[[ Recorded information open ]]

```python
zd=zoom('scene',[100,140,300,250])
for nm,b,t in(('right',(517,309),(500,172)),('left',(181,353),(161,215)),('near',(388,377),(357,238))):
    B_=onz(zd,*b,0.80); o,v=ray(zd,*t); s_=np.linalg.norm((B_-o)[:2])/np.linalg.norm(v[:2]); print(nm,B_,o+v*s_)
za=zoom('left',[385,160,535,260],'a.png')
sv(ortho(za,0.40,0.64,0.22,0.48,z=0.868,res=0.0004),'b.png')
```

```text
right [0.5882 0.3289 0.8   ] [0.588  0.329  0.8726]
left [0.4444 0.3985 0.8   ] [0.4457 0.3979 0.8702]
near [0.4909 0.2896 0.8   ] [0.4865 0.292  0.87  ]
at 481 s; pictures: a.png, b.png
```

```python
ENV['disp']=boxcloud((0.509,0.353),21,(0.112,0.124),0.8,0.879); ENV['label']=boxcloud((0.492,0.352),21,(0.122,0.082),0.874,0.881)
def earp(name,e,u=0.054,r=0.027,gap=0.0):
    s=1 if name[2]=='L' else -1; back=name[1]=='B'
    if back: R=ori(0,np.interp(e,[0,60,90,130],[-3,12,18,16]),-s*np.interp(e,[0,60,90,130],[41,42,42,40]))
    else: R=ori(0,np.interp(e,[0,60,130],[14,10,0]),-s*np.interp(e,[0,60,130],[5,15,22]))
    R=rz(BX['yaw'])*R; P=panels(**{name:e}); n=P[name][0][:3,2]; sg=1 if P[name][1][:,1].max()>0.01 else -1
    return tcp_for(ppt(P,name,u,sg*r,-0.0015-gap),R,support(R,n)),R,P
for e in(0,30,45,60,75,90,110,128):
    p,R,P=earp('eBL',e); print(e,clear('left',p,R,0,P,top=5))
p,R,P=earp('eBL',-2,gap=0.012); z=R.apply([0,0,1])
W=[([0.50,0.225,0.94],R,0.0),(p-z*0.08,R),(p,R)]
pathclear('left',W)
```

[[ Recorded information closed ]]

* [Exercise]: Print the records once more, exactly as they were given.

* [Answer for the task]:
```python
zd=zoom('scene',[100,140,300,250])
for nm,b,t in(('right',(517,309),(500,172)),('left',(181,353),(161,215)),('near',(388,377),(357,238))):
    B_=onz(zd,*b,0.80); o,v=ray(zd,*t); s_=np.linalg.norm((B_-o)[:2])/np.linalg.norm(v[:2]); print(nm,B_,o+v*s_)
za=zoom('left',[385,160,535,260],'a.png')
sv(ortho(za,0.40,0.64,0.22,0.48,z=0.868,res=0.0004),'b.png')
```

```text
right [0.5882 0.3289 0.8   ] [0.588  0.329  0.8726]
left [0.4444 0.3985 0.8   ] [0.4457 0.3979 0.8702]
near [0.4909 0.2896 0.8   ] [0.4865 0.292  0.87  ]
at 481 s; pictures: a.png, b.png
```

```python
ENV['disp']=boxcloud((0.509,0.353),21,(0.112,0.124),0.8,0.879); ENV['label']=boxcloud((0.492,0.352),21,(0.122,0.082),0.874,0.881)
def earp(name,e,u=0.054,r=0.027,gap=0.0):
    s=1 if name[2]=='L' else -1; back=name[1]=='B'
    if back: R=ori(0,np.interp(e,[0,60,90,130],[-3,12,18,16]),-s*np.interp(e,[0,60,90,130],[41,42,42,40]))
    else: R=ori(0,np.interp(e,[0,60,130],[14,10,0]),-s*np.interp(e,[0,60,130],[5,15,22]))
    R=rz(BX['yaw'])*R; P=panels(**{name:e}); n=P[name][0][:3,2]; sg=1 if P[name][1][:,1].max()>0.01 else -1
    return tcp_for(ppt(P,name,u,sg*r,-0.0015-gap),R,support(R,n)),R,P
for e in(0,30,45,60,75,90,110,128):
    p,R,P=earp('eBL',e); print(e,clear('left',p,R,0,P,top=5))
p,R,P=earp('eBL',-2,gap=0.012); z=R.apply([0,0,1])
W=[([0.50,0.225,0.94],R,0.0),(p-z*0.08,R),(p,R)]
pathclear('left',W)
```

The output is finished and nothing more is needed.